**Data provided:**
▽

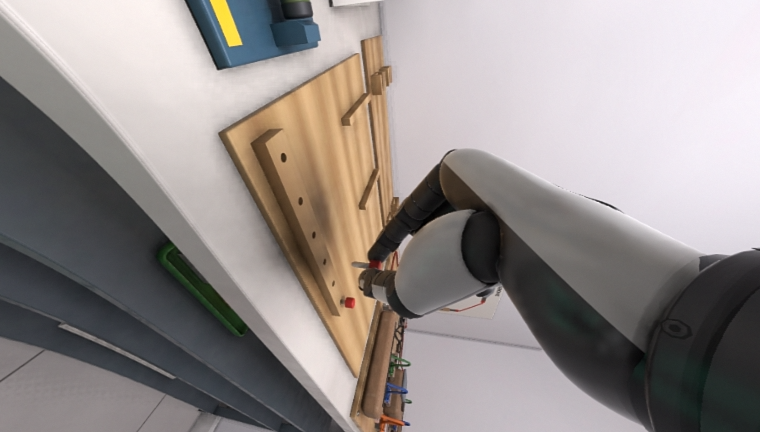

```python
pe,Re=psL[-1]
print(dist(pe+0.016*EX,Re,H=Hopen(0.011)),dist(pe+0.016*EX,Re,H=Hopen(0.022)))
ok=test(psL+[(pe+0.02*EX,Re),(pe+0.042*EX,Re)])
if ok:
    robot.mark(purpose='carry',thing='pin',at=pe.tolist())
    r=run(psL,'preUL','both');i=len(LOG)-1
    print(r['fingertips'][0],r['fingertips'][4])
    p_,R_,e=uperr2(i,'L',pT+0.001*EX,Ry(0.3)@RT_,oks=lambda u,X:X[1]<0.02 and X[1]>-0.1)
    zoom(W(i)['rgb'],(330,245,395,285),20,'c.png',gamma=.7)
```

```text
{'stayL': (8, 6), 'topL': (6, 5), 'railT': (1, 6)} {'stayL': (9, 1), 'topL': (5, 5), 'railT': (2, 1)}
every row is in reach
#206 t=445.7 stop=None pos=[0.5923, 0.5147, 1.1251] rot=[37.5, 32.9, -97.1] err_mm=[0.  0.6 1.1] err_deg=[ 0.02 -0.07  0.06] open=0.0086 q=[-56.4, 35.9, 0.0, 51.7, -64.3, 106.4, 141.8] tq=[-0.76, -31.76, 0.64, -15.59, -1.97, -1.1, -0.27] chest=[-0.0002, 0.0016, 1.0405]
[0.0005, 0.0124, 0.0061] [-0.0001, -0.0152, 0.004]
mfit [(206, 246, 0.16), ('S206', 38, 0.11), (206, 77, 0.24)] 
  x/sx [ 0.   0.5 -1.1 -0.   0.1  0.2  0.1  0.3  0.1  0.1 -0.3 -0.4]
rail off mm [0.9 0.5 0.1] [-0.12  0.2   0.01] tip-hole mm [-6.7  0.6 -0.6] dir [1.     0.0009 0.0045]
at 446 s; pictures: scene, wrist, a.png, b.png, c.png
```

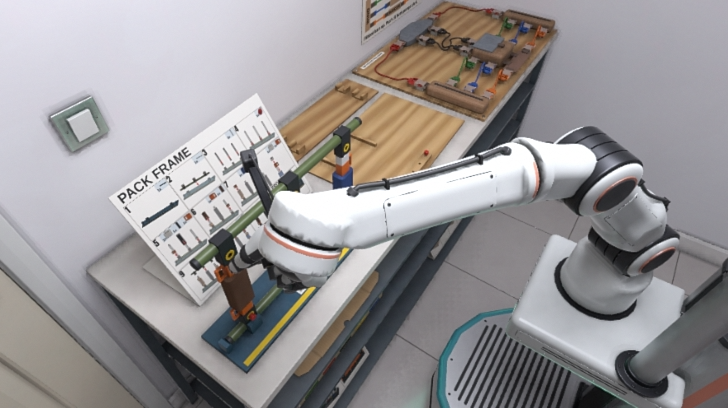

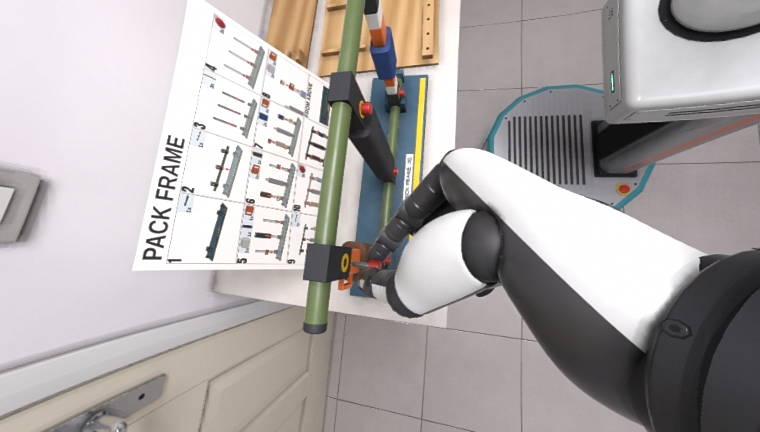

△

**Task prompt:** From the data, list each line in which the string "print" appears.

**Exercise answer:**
print(dist(pe+0.016*EX,Re,H=Hopen(0.011)),dist(pe+0.016*EX,Re,H=Hopen(0.022)))
    print(r['fingertips'][0],r['fingertips'][4])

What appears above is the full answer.